When we arrived in Kigali, I was thoroughly exhausted. Exiting the plane, the smell of Africa consumed us. The balmy air was a relief from the freezing temperatures of Chicago and Brussels. The terminal was filled and chaotic, and it was an interesting first experience in Rwanda. I got my passport stamped and went to baggage claim, where the conveyor belt was densely surrounded by a variety of nationalities and cultures. Women in African dresses, and Brits in horn-rimmed glasses were pushing and shuving one another in an attempt to retrieve their belongings. Daniel had told us in Brussels that, while traveling, were had becoming de-territorialized. It was an attempt to explain why I couldn’t go outside and smoke, but it was true on other levels as well. Stepping out of the baggage claim through the crowds of family members and drivers with signs calling to their loved ones and employers, we became re-territorialized. Smoking reminded me of the first time. Dizzy from jet-lag and nicotine, we crammed our luggage into the small trunk of a grotesque Land Rover that was to take us to the Stipp Hotel, driven by Martin.

The roads in Kigali are an experience as well. Without signs or lines, the roadways are similarly crowded and chaotic. There were mopeds whirring, and cars with right-hand driver sides like in Britain, reminders of colonialism. Traffic moves slowly, and Martin had a sticker on the back of his Land Rover the said “Hakuna Matata.” There are no seat belts in the backseat, so frantically passing mopeds and slower drivers was unnerving. But the views outside of the car calmed me. People were everywhere. Small shops and abandoned building lined the road from the airport. Off to the right, the road drops off, and I could see the hills of Kigali spotted with the lights of a capital city, and it was beautiful. Through the winding and unlabeled streets, we arrived at the hotel, walls plastered with yellow stucco, and filled with pictures of President Kagame, decorated with fur rugs and hand-woven baskets. The darkness and delusion of travel prevented me from accurately interpreting the landscape. As a left the lobby from check-in, the bellhop led us to our room. The hotel is comprised of several villa-looking building, each having 3 or 4 rooms connected by an awning to protect guests from the rainy season. At first I thought I was walking into a Rainforest Café, filled with the sound of water falling and synthesized plant life. In a moment a realized that I was actually outdoors, and that this was real. A cool breeze drifted into the Oxford shirt I had been wearing under my sweater, and I could smell the dense scent of grass and wildflowers.

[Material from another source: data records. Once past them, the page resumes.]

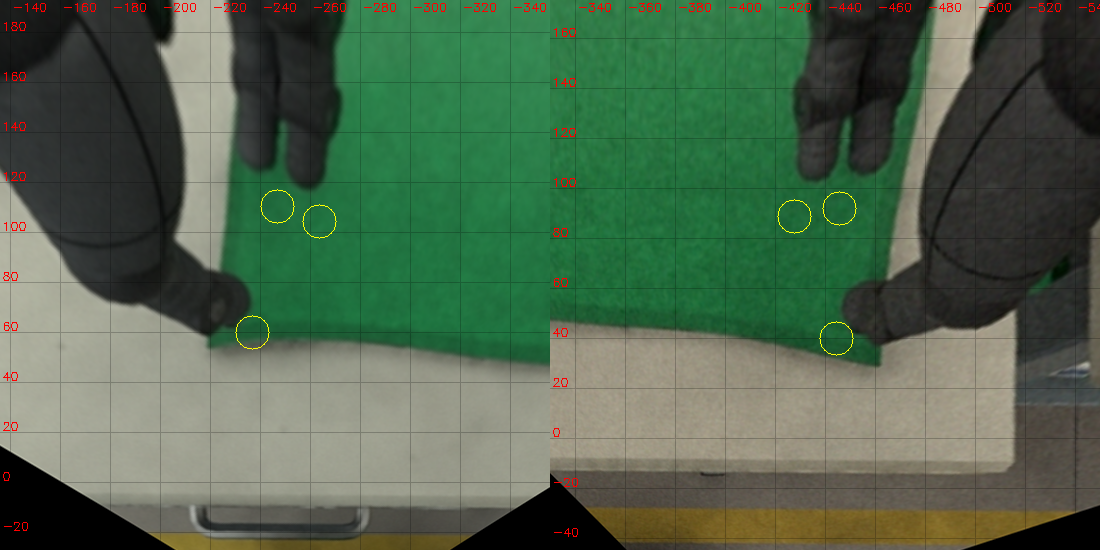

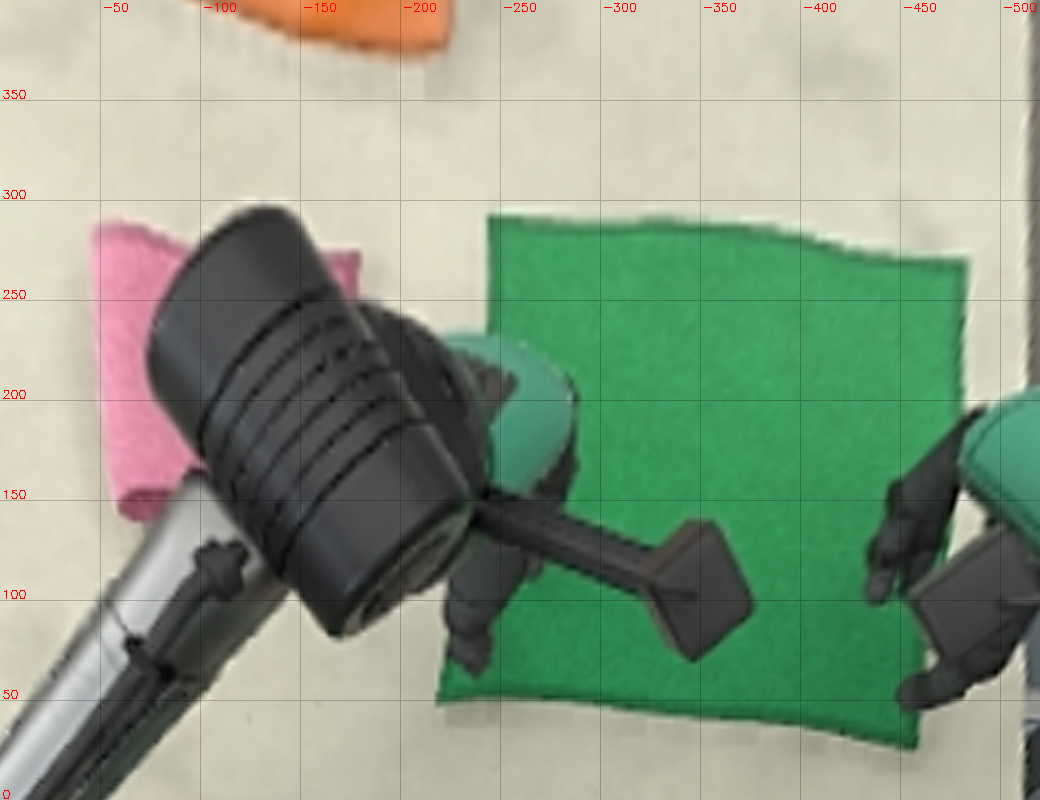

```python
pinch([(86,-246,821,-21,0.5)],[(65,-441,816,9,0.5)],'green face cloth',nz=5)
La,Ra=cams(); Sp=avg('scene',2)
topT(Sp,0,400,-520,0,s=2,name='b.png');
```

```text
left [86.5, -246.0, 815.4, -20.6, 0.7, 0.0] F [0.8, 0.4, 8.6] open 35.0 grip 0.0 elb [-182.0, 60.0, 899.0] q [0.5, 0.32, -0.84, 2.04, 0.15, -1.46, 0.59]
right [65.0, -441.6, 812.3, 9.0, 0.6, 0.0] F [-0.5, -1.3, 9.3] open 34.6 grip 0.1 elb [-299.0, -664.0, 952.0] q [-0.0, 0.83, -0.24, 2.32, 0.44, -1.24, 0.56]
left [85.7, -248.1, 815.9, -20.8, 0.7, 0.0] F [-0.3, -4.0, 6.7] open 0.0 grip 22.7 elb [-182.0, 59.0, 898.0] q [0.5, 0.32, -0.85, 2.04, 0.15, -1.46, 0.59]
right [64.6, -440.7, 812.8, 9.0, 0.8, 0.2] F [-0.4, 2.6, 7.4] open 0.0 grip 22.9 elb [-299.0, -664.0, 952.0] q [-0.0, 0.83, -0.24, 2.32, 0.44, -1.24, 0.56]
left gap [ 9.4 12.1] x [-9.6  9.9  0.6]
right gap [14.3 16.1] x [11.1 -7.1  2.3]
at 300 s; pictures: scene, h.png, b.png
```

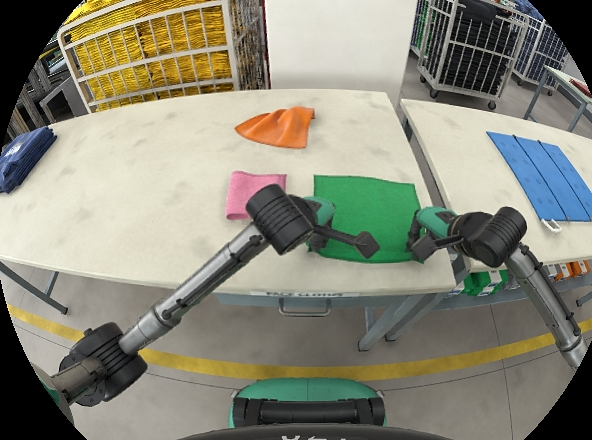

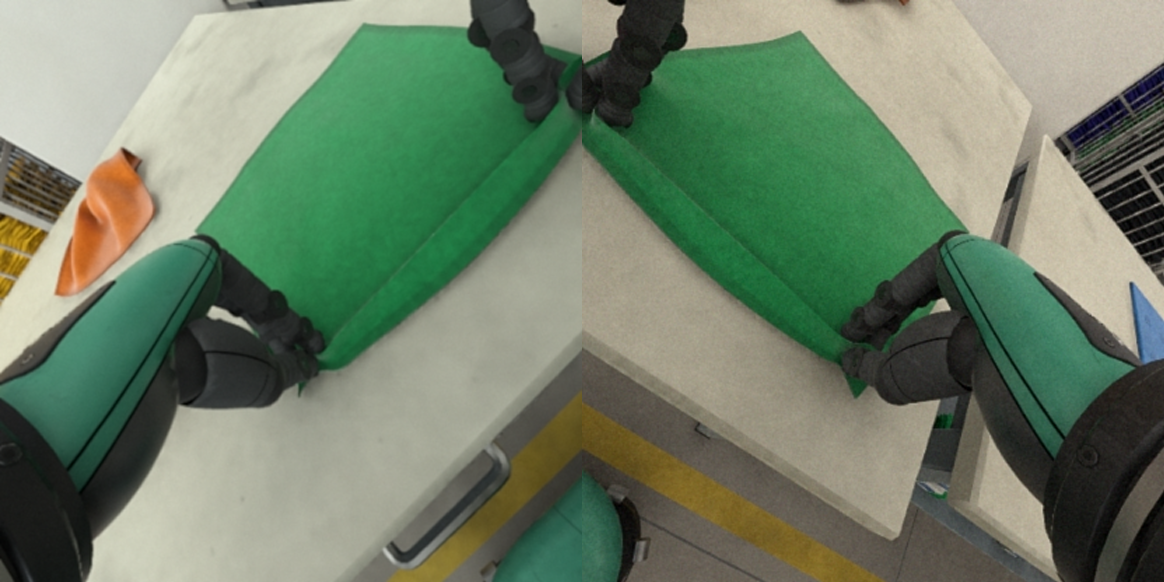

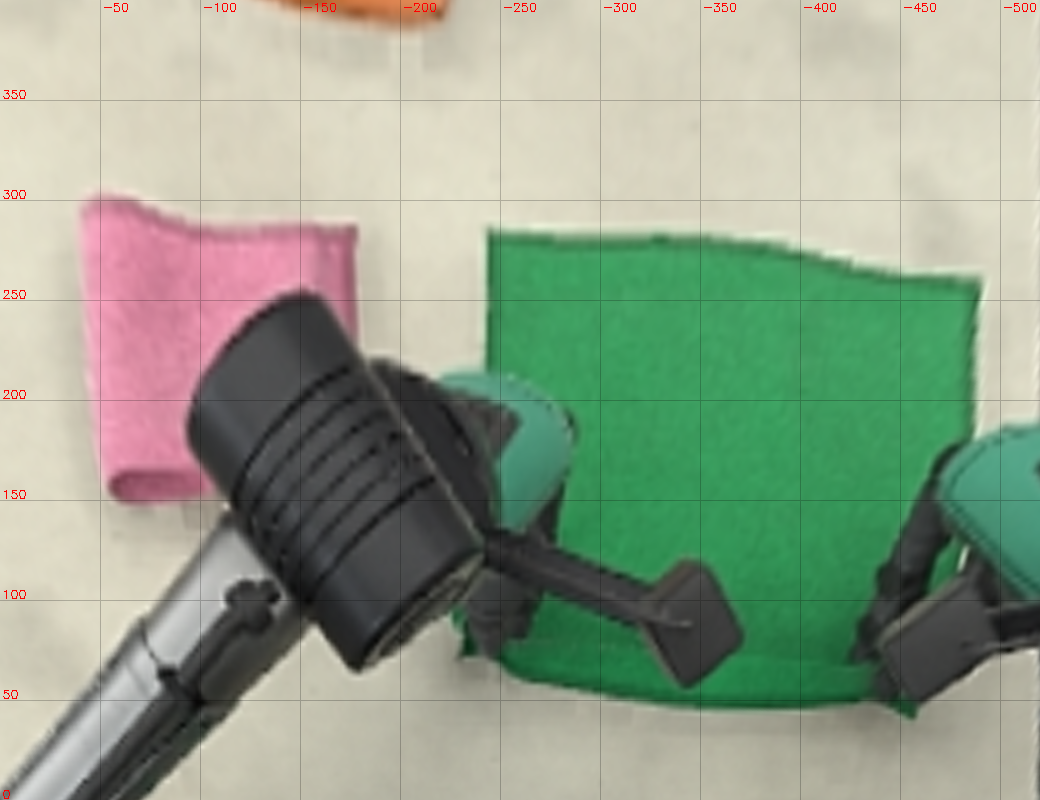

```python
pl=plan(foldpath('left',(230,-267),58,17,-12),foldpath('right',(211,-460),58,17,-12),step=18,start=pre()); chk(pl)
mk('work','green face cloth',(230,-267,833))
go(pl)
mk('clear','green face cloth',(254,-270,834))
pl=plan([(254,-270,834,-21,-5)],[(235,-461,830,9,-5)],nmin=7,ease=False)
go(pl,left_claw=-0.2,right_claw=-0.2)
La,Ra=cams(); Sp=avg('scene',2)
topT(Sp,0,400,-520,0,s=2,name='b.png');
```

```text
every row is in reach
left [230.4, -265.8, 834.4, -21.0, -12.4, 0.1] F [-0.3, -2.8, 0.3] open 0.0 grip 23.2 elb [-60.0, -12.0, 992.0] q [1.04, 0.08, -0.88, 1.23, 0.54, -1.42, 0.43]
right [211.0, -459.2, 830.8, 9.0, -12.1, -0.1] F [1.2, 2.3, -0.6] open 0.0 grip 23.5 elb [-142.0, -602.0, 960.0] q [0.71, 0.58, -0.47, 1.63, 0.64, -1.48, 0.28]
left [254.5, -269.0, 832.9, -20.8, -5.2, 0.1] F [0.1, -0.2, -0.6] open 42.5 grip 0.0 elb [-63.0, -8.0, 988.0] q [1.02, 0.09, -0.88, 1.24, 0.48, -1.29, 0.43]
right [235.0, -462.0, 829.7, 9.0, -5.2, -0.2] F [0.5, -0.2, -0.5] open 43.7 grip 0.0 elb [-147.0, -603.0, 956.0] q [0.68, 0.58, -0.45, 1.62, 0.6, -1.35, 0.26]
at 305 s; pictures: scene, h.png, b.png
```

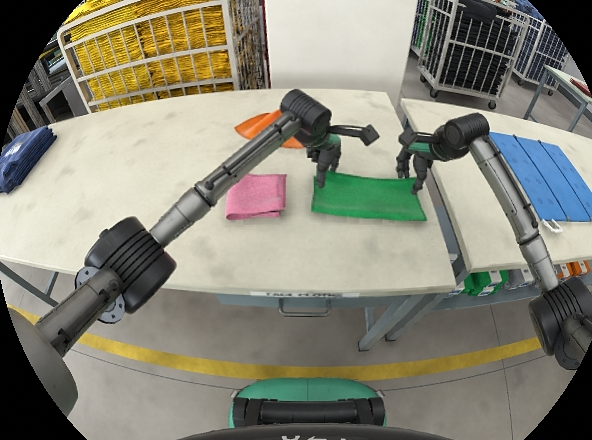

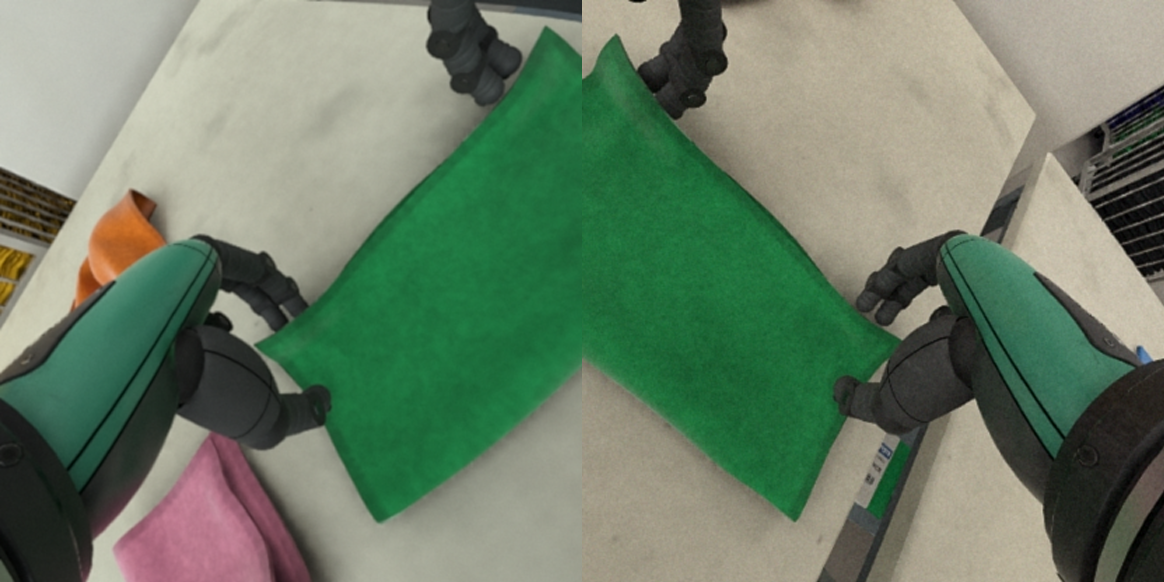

Our room was much more than I had expected, with a full shower and bath tub, a new television, and a switch board next to the bed that looked more like something out of Star Trek than something out of Africa. After literally throwing our bags into the room, we made our way to the restaurant and bar. I didn’t expect the meal to be a formal event, but when our waiter, Benjamin, poured my beer into a tulip glass placed on a white napkin, I realized that this was a classy affair. The funny part is that I was drinking a beer that was about 2 dollars. Granted, it was much better than the PBR that 2 dollars would typically get you. The meal was even more impressive. Our dishes came out covered with silver, and placed on a thoroughly well thought out placement of flatware. After dinner, we went back to our rooms. I sat down on the firmest bed that I have felt in my experience with beds, turned on the X-files, and fell deep asleep. It was a comfort to know that I had finally made it to Rwanda, that I was finally in country, and that my ambitions were being made real.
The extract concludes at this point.